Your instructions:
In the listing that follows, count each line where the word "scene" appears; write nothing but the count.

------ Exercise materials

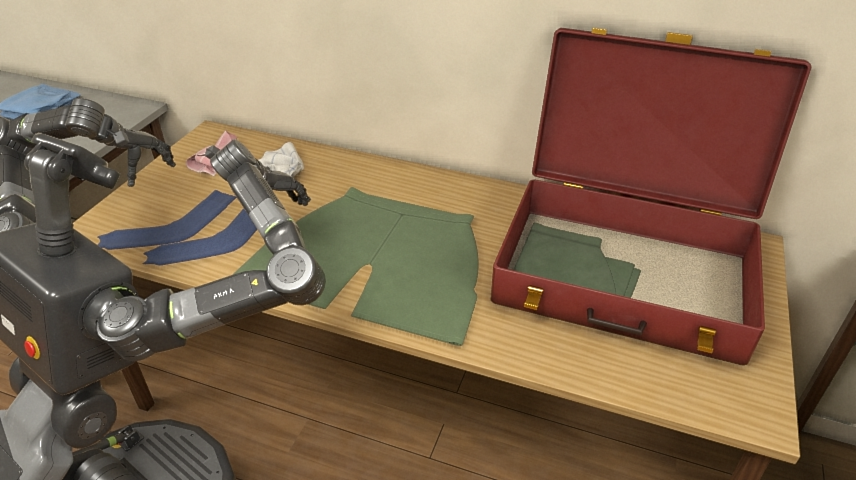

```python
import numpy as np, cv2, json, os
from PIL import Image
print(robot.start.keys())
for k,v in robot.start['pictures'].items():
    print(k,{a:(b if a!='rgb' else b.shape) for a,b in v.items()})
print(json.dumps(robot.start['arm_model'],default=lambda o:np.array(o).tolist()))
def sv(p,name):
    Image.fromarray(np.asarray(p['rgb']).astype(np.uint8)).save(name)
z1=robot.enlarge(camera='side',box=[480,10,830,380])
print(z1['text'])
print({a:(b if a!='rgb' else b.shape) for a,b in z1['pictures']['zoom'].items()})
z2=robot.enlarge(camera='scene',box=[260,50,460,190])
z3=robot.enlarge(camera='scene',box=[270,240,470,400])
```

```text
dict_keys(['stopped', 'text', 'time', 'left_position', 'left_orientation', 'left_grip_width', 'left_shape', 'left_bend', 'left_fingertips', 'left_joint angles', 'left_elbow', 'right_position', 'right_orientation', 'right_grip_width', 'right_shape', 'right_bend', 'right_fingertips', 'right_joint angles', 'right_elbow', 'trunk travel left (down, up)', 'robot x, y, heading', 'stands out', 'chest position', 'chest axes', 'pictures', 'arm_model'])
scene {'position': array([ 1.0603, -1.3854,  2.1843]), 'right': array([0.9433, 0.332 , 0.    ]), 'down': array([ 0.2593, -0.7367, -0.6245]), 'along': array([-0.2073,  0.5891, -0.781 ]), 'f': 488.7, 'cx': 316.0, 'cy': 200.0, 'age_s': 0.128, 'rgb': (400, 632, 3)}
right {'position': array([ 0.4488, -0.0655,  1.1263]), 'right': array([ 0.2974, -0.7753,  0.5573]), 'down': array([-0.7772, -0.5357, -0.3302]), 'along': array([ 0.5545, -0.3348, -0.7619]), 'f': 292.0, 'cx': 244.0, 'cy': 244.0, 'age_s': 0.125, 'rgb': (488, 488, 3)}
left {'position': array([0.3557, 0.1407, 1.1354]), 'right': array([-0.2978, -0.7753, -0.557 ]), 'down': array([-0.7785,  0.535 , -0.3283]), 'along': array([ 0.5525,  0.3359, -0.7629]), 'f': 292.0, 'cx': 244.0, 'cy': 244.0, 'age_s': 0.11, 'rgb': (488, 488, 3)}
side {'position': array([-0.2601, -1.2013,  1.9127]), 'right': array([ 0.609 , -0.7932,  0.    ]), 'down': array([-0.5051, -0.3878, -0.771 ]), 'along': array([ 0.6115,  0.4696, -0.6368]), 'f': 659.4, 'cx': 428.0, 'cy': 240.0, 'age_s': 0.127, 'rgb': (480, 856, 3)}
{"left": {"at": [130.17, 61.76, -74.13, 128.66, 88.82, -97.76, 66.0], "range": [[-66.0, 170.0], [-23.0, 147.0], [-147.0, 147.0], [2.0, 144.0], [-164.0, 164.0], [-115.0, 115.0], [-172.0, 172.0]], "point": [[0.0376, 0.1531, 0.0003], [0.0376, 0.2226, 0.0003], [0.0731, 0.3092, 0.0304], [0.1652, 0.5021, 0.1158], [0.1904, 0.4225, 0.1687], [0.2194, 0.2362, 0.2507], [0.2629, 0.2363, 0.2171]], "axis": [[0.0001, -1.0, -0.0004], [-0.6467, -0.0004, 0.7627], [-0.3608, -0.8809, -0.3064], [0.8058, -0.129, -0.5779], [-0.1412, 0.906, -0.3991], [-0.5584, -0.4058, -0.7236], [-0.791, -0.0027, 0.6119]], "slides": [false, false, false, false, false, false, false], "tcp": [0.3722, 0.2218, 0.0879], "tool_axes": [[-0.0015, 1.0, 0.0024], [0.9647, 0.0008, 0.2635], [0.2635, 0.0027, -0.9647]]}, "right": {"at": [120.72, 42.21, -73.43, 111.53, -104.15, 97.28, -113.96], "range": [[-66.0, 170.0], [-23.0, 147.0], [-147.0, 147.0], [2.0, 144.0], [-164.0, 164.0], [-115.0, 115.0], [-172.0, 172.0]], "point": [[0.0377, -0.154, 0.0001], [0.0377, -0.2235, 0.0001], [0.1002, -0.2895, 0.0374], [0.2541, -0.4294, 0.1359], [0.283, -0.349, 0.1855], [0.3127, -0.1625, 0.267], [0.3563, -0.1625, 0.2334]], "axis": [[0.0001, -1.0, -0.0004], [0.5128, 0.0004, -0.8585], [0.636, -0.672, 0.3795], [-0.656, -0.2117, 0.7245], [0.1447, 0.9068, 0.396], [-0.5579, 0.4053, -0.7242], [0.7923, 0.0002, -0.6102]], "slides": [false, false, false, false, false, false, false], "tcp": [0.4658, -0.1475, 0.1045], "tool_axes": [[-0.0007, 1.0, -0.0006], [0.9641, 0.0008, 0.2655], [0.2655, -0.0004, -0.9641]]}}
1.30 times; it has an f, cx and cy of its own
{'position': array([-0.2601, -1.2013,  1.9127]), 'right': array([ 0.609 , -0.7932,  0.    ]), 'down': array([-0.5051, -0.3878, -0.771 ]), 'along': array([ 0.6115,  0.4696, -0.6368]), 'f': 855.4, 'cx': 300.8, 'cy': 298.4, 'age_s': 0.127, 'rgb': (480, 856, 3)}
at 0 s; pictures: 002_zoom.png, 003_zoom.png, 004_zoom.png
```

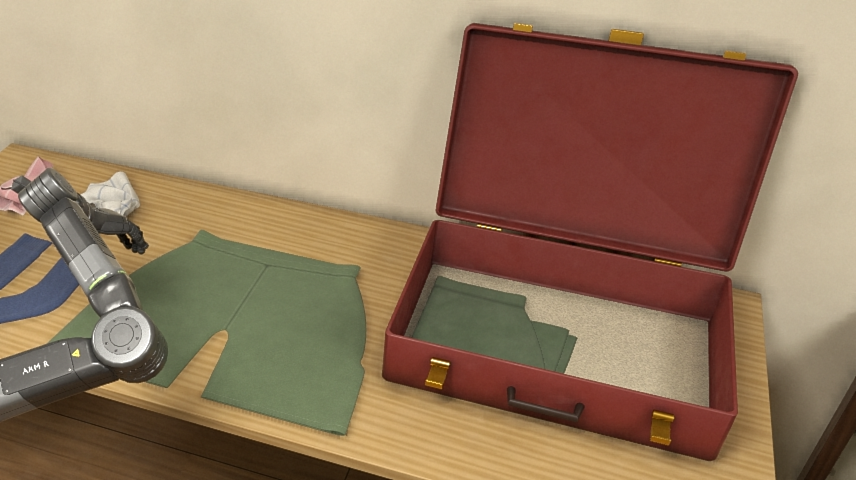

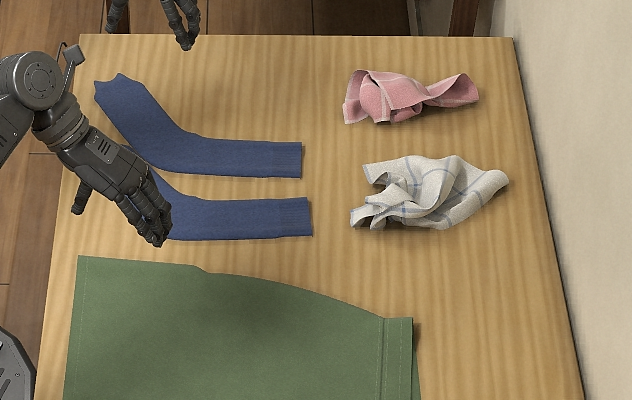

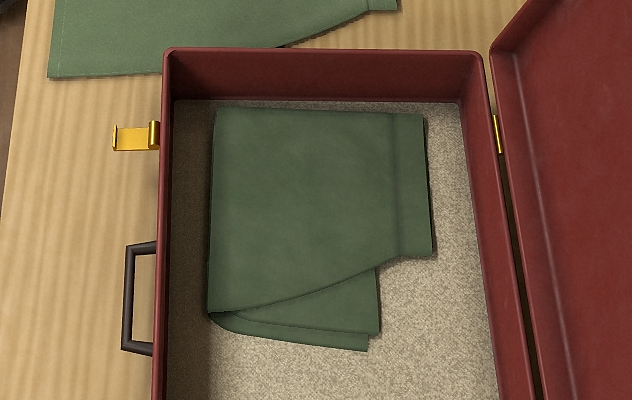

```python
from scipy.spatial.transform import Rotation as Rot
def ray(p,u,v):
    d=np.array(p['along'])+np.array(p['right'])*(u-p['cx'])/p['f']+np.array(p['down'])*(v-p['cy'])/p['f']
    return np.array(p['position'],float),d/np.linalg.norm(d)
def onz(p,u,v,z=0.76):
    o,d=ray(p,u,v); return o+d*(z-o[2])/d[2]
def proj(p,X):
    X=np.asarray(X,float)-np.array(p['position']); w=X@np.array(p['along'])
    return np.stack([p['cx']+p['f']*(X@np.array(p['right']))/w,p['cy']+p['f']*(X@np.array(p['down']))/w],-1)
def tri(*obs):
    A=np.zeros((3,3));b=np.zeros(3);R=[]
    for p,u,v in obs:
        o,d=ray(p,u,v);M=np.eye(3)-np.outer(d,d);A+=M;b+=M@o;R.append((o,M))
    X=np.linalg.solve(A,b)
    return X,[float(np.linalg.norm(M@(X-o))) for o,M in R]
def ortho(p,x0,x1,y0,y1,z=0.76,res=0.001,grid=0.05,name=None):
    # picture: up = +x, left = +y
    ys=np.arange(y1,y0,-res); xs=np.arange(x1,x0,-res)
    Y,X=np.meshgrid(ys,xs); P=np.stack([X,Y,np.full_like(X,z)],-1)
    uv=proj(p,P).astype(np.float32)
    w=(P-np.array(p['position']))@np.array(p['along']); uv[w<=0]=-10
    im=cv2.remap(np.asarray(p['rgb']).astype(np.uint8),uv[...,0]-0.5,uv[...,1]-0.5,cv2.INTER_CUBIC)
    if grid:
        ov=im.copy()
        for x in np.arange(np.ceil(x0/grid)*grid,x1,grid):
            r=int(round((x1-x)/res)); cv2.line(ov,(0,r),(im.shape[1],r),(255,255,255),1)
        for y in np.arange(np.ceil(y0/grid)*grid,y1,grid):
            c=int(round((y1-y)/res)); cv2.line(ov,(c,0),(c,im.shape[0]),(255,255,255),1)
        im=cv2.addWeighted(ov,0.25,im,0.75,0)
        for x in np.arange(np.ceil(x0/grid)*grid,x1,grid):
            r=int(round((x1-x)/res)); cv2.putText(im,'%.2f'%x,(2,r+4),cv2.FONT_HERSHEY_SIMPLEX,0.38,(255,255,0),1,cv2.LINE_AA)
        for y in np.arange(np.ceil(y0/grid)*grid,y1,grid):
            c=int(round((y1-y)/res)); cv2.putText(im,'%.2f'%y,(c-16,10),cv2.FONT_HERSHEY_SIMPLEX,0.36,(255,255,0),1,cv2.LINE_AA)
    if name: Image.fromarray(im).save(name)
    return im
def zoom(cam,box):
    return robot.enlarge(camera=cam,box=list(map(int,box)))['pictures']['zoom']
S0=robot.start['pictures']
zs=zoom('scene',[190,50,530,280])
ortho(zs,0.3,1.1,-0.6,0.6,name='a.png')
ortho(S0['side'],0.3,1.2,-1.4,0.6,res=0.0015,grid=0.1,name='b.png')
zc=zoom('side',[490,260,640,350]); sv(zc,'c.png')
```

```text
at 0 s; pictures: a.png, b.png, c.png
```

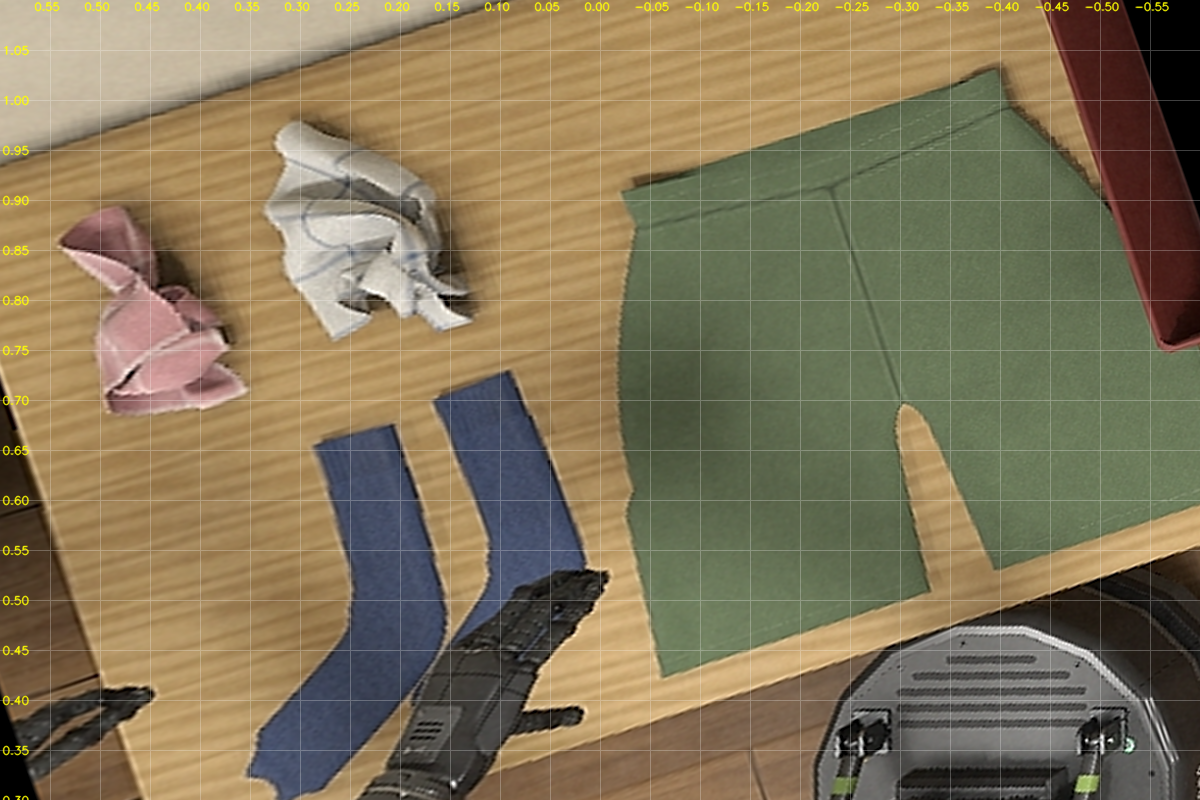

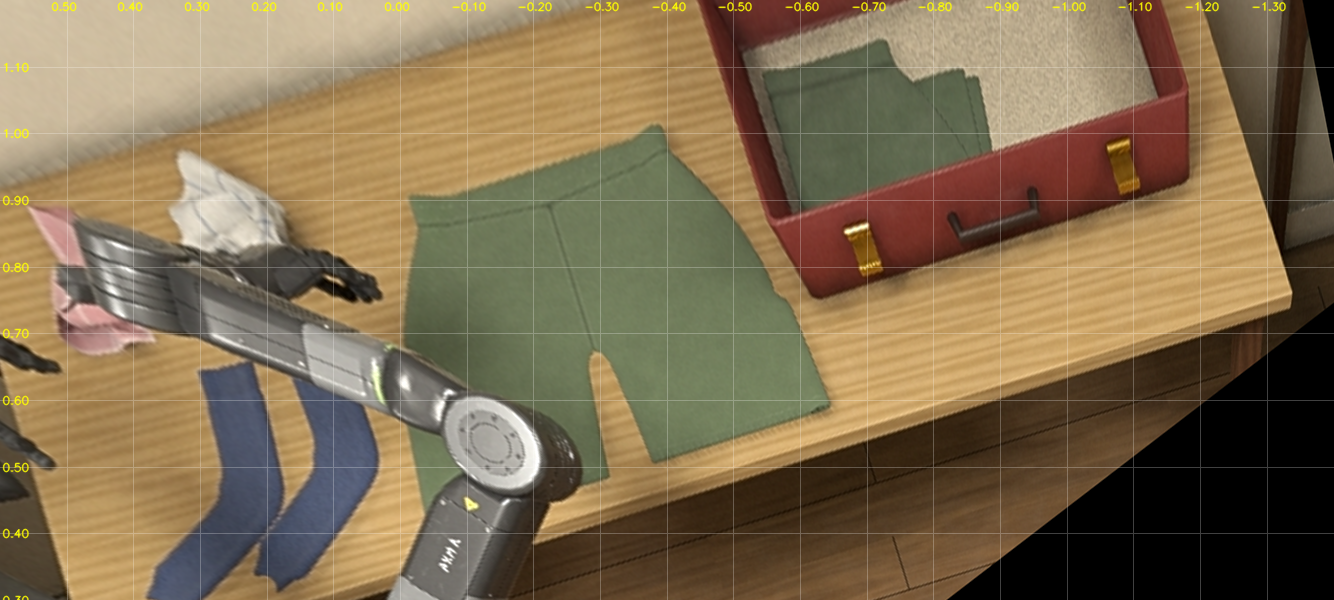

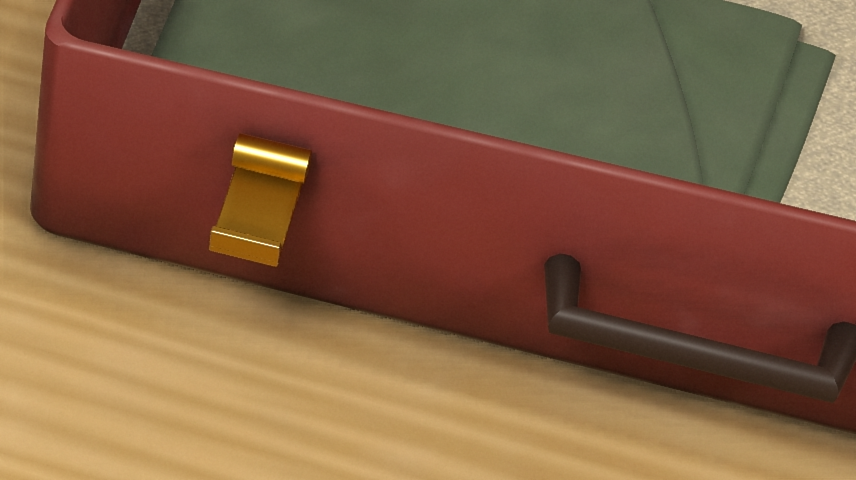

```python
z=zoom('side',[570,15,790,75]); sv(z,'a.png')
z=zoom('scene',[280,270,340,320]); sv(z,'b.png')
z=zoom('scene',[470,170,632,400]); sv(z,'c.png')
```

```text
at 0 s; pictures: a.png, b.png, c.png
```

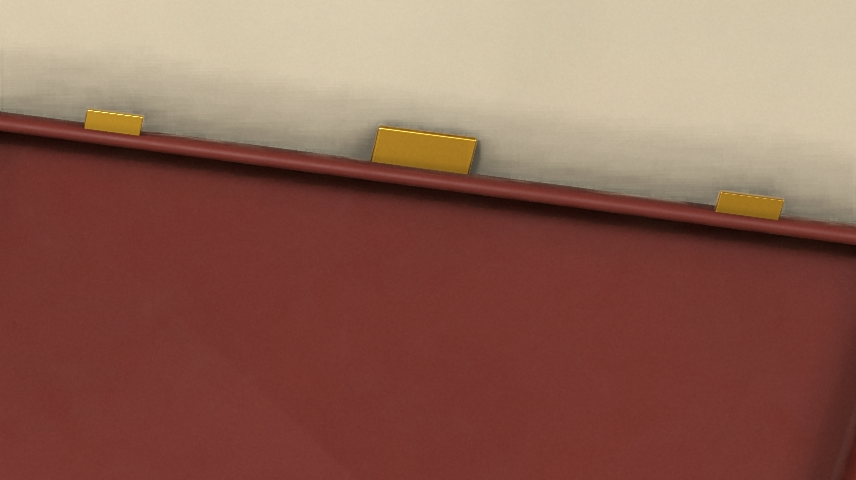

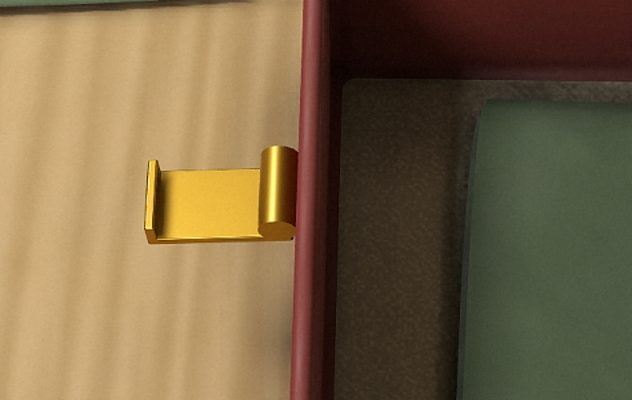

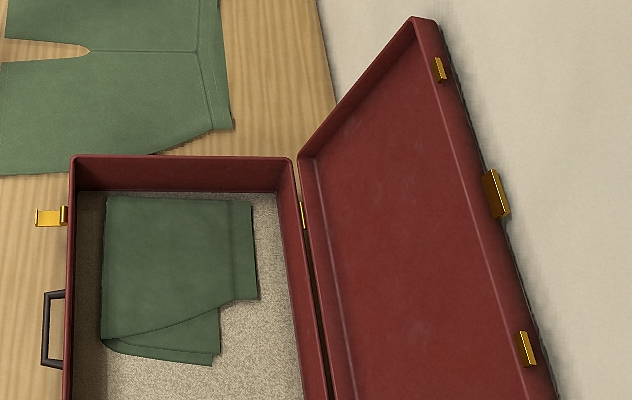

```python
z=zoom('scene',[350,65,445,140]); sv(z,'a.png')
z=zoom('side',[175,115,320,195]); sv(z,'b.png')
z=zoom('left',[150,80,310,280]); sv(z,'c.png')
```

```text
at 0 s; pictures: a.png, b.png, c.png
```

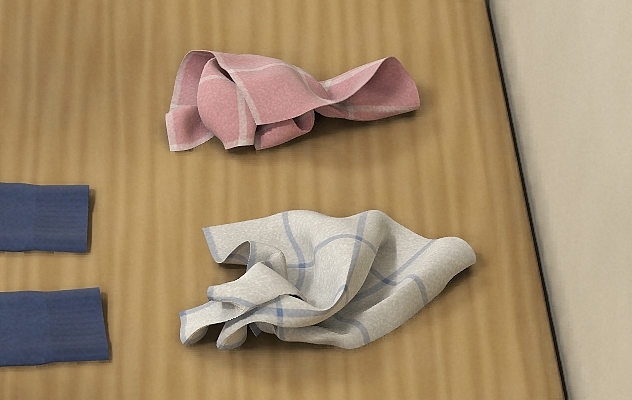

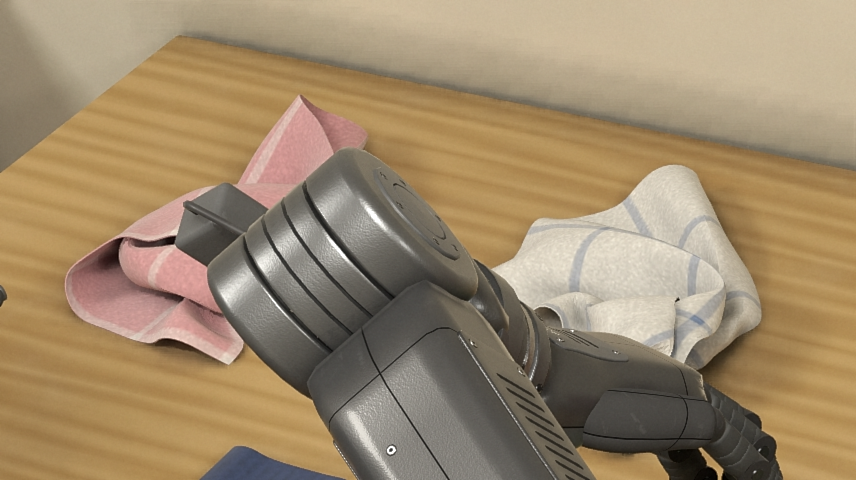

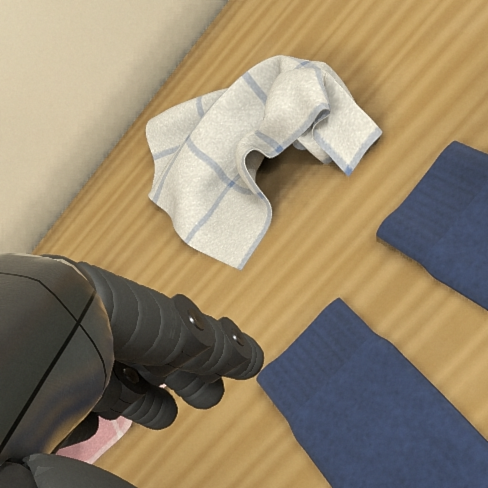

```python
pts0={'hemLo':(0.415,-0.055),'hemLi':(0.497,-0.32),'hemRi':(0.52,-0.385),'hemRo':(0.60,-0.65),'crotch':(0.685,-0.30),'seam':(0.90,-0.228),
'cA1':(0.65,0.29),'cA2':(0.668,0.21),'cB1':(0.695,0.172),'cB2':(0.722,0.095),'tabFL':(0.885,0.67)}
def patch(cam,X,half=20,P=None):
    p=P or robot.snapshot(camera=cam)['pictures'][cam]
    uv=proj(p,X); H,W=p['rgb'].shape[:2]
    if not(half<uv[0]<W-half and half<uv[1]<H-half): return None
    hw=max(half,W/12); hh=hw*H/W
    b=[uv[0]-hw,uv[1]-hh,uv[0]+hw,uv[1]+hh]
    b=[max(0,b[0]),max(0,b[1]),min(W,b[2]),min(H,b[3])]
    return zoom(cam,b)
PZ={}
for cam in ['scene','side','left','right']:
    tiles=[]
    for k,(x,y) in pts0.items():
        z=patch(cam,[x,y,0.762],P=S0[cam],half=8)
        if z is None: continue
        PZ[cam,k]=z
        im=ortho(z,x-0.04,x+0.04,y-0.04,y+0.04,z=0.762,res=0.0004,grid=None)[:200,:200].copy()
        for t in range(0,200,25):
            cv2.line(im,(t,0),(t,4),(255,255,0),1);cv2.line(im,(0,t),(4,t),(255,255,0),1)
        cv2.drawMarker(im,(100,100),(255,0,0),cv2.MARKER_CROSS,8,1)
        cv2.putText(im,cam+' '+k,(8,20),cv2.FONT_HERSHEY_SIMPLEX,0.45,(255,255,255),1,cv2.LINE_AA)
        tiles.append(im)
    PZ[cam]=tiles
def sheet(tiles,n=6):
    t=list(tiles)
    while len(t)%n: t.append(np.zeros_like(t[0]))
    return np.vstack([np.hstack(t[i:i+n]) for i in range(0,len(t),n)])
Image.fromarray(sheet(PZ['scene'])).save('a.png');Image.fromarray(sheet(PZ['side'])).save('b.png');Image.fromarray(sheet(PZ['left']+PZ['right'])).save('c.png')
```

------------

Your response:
9